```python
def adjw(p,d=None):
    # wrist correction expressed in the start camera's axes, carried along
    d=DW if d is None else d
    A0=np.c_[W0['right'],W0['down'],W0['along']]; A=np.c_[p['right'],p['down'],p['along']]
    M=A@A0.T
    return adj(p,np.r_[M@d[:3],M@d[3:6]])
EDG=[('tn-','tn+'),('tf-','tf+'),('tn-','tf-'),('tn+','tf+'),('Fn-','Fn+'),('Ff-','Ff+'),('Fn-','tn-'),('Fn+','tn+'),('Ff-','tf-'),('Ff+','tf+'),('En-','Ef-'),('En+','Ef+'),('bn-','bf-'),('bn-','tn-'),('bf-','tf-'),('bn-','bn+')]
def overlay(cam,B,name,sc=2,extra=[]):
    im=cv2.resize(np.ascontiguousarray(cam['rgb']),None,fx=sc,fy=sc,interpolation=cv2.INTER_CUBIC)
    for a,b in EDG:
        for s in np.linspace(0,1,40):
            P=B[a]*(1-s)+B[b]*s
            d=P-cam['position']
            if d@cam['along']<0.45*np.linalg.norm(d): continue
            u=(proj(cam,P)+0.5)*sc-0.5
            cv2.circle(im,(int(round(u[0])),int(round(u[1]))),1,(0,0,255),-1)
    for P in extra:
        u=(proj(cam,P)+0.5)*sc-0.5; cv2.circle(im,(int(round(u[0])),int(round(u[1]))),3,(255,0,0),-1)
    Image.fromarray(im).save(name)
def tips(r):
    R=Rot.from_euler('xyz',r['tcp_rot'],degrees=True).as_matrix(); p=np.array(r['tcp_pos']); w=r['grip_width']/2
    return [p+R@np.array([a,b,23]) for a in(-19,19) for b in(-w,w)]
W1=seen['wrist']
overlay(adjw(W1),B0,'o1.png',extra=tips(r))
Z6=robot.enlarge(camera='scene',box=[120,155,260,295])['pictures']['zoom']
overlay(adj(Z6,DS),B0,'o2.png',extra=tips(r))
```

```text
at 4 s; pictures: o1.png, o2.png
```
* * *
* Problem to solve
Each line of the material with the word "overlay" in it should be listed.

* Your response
def overlay(cam,B,name,sc=2,extra=[]):
overlay(adjw(W1),B0,'o1.png',extra=tips(r))
overlay(adj(Z6,DS),B0,'o2.png',extra=tips(r))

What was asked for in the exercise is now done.